Personal information
- Date of birth: 21 January 1986 (age 39)
- Place of birth: Waterford, Ireland
- Position(s): Defender

Senior career*
- Years: Team / Apps / (Gls)
- ?–?: Benfica / ? / (?)
- 2014: Benfica / ? / (?)
- 2014–2016: Wexford Youths / ? / (?)

International career
- ? – ?: Republic of Ireland U17 / ? / (?)
- 2004–2005: Republic of Ireland U19 / ? / (?)
- 2015 – ?: Republic of Ireland / 2+ / (?)

= Carol Breen =

Irish association and Australian rules football player

Carol Breen (born 21 January 1986) is an Irish Australian rules footballer and former association footballer, who has played for the Republic of Ireland women's national football team and the Ireland national Australian rules football team. At club Australian rules football level, she most recently played for Randwick City Saints, and at club association football level, Breen last played for Wexford Youths.

==Association football career==
Breen played as a defender. Breen represented Republic of Ireland under-17s in the football event at the 2003 European Youth Summer Olympic Festival. She played for the Republic of Ireland under-19s from 2004 to 2005, and was in the squad for UEFA European Under-19 Championship qualifying matches.
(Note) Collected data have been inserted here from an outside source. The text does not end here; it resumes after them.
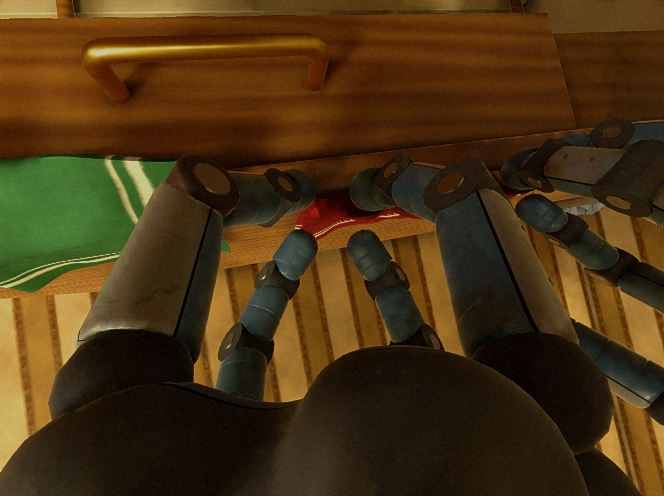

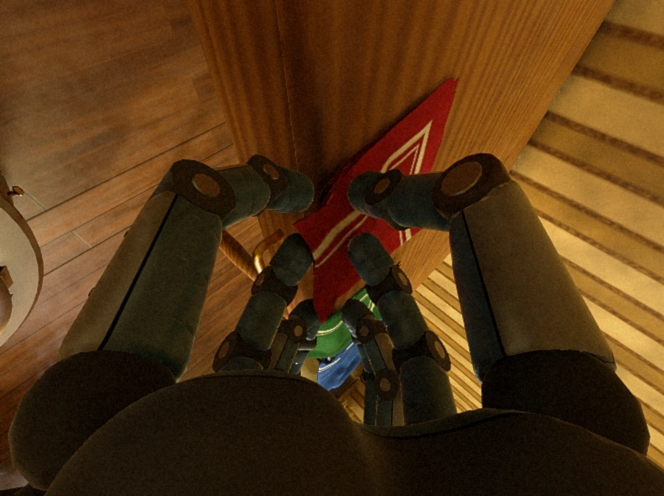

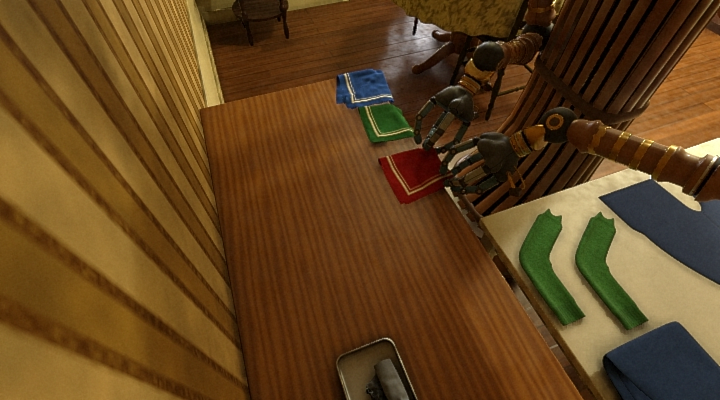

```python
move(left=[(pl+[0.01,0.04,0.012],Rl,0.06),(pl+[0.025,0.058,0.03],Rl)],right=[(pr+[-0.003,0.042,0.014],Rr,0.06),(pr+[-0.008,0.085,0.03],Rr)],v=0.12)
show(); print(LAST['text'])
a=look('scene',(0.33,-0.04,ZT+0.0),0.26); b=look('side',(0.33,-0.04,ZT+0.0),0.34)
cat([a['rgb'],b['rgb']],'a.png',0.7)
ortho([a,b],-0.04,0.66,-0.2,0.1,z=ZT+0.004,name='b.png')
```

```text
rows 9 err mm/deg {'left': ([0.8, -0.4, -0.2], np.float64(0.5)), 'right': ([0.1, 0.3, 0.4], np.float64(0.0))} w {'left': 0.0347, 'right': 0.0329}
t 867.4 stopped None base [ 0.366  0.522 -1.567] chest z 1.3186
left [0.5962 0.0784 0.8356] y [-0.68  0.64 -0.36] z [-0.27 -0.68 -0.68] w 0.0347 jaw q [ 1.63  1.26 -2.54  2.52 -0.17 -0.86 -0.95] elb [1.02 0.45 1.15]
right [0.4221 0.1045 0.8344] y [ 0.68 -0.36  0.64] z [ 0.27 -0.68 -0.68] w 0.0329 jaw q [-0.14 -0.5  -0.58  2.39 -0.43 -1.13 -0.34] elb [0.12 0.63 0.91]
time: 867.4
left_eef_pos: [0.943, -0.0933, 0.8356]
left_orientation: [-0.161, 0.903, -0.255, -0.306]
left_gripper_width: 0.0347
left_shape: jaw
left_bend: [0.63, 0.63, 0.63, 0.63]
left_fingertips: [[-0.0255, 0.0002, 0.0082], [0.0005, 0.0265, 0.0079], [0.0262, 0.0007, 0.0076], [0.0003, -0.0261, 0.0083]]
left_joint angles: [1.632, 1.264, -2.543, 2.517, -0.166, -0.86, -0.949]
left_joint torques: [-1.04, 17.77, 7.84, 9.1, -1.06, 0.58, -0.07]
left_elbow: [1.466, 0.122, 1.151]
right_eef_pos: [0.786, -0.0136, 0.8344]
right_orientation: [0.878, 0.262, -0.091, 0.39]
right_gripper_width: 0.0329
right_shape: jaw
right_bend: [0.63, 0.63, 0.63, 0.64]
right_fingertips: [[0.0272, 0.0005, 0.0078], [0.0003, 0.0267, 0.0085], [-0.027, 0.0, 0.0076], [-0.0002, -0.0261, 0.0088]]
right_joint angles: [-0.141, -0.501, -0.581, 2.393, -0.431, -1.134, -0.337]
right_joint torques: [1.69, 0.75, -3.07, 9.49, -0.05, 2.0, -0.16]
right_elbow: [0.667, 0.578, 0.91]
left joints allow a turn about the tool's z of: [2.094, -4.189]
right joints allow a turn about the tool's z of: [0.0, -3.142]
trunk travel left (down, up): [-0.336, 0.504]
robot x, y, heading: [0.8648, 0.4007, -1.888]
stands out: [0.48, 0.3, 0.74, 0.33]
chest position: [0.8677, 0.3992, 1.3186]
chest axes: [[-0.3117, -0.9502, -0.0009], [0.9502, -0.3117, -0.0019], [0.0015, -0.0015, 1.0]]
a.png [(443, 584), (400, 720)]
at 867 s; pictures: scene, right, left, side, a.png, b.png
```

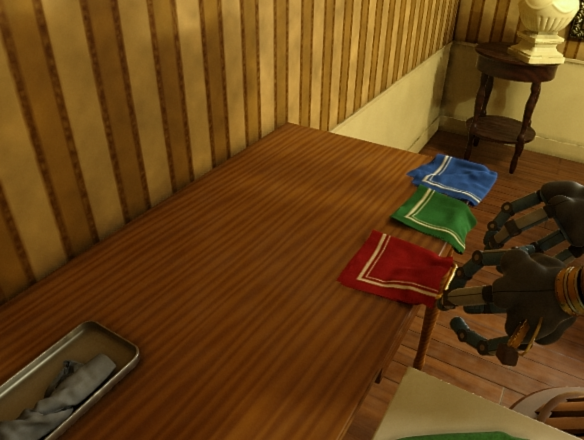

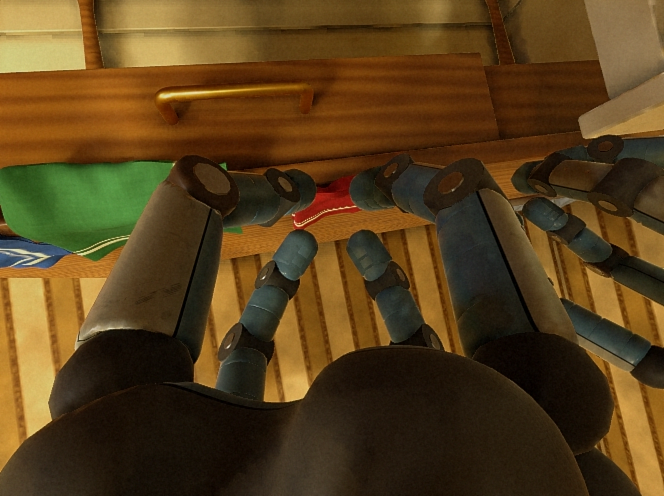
At the time, she was playing for Benfica.

Breen later quit association football, and went backpacking in Australia. Whilst there she played Australian rules football and Gaelic football. She later lived in Canada, before returning to Ireland in 2014. She re-signed for local association football club Benfica in Waterford. Breen signed for Wexford Youths for the 2014–15 Women's National League season.

In March 2015, Breen made her debut for the Republic of Ireland women's national football team in the 2015 Istria Cup, and also played in Ireland's match against Austria at the same tournament. She had previously been called up to the squad for a winter training camp in La Manga. In 2015, she played for Wexford Youths in the UEFA Women's Champions League; she scored four goals in a qualifying group stage match against Cardiff Met. She was also part of the Wexford Youths team that won the 2015 FAI Women's Cup, the first time that Wexford Youths had won the tournament. She was named in the Women's National League Team of the Season for the 2014–15 season.

In January 2016, Breen was not selected in the Ireland squad for matches against the United States, as she was preparing to emigrate to Australia. Breen returned to Australia later that year.

==Australian rules career==

Breen played for UTS Shamrocks, and in 2016, she won the AFL Sydney Women's Division One Best and Fairest award. In 2018, she made 11 appearances for the Nor-West Jets, and she made 14 appearances for UTS Australian Football Club in 2019. In 2020, Breen made 10 appearances for Randwick City Saints.

Breen was part of the Ireland national Australian rules football team that won the 2017 Australian Football International Cup. She won the "best on ground" award in the final.